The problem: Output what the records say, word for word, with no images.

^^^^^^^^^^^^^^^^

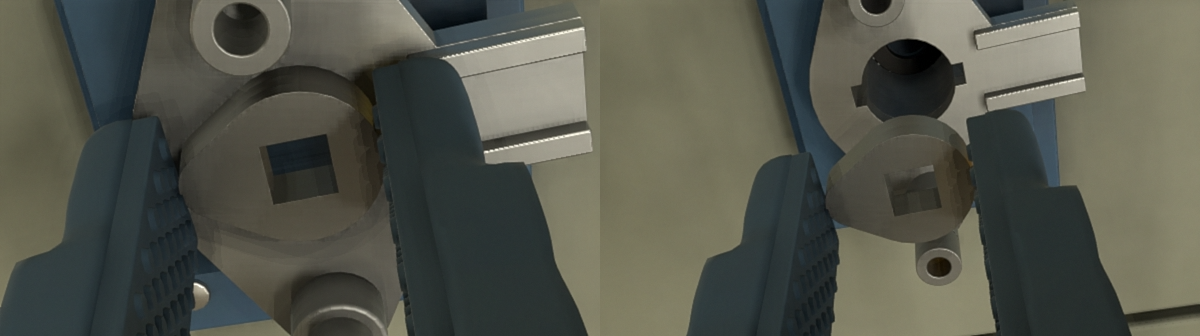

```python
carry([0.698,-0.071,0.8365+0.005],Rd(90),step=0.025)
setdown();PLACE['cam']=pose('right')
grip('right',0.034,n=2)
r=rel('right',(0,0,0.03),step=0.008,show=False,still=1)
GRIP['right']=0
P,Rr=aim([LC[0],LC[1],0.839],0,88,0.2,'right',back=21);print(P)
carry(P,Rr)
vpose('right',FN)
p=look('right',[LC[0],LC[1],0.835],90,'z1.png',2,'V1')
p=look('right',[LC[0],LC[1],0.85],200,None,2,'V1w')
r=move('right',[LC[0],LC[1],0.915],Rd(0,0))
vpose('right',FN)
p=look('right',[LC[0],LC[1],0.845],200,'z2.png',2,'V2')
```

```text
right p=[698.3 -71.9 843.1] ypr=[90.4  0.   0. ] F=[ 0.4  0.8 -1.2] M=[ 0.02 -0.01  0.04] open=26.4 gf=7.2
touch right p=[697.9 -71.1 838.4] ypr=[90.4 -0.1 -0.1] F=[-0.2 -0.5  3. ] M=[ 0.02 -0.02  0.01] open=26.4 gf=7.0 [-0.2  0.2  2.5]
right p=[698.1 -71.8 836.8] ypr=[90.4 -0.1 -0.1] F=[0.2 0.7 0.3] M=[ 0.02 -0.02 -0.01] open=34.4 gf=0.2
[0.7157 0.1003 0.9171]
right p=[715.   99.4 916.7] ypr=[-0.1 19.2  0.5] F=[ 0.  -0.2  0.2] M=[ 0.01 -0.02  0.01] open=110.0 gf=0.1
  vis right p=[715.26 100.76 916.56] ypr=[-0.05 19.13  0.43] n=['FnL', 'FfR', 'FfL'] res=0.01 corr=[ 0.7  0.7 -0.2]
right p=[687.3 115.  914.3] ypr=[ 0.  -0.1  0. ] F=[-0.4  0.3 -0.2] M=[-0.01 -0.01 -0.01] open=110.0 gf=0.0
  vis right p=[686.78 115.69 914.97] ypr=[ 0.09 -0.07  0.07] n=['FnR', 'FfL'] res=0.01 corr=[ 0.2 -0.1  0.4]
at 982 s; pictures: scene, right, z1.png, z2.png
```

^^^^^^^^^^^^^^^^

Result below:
```python
carry([0.698,-0.071,0.8365+0.005],Rd(90),step=0.025)
setdown();PLACE['cam']=pose('right')
grip('right',0.034,n=2)
r=rel('right',(0,0,0.03),step=0.008,show=False,still=1)
GRIP['right']=0
P,Rr=aim([LC[0],LC[1],0.839],0,88,0.2,'right',back=21);print(P)
carry(P,Rr)
vpose('right',FN)
p=look('right',[LC[0],LC[1],0.835],90,'z1.png',2,'V1')
p=look('right',[LC[0],LC[1],0.85],200,None,2,'V1w')
r=move('right',[LC[0],LC[1],0.915],Rd(0,0))
vpose('right',FN)
p=look('right',[LC[0],LC[1],0.845],200,'z2.png',2,'V2')
```

```text
right p=[698.3 -71.9 843.1] ypr=[90.4  0.   0. ] F=[ 0.4  0.8 -1.2] M=[ 0.02 -0.01  0.04] open=26.4 gf=7.2
touch right p=[697.9 -71.1 838.4] ypr=[90.4 -0.1 -0.1] F=[-0.2 -0.5  3. ] M=[ 0.02 -0.02  0.01] open=26.4 gf=7.0 [-0.2  0.2  2.5]
right p=[698.1 -71.8 836.8] ypr=[90.4 -0.1 -0.1] F=[0.2 0.7 0.3] M=[ 0.02 -0.02 -0.01] open=34.4 gf=0.2
[0.7157 0.1003 0.9171]
right p=[715.   99.4 916.7] ypr=[-0.1 19.2  0.5] F=[ 0.  -0.2  0.2] M=[ 0.01 -0.02  0.01] open=110.0 gf=0.1
  vis right p=[715.26 100.76 916.56] ypr=[-0.05 19.13  0.43] n=['FnL', 'FfR', 'FfL'] res=0.01 corr=[ 0.7  0.7 -0.2]
right p=[687.3 115.  914.3] ypr=[ 0.  -0.1  0. ] F=[-0.4  0.3 -0.2] M=[-0.01 -0.01 -0.01] open=110.0 gf=0.0
  vis right p=[686.78 115.69 914.97] ypr=[ 0.09 -0.07  0.07] n=['FnR', 'FfL'] res=0.01 corr=[ 0.2 -0.1  0.4]
at 982 s; pictures: scene, right, z1.png, z2.png
```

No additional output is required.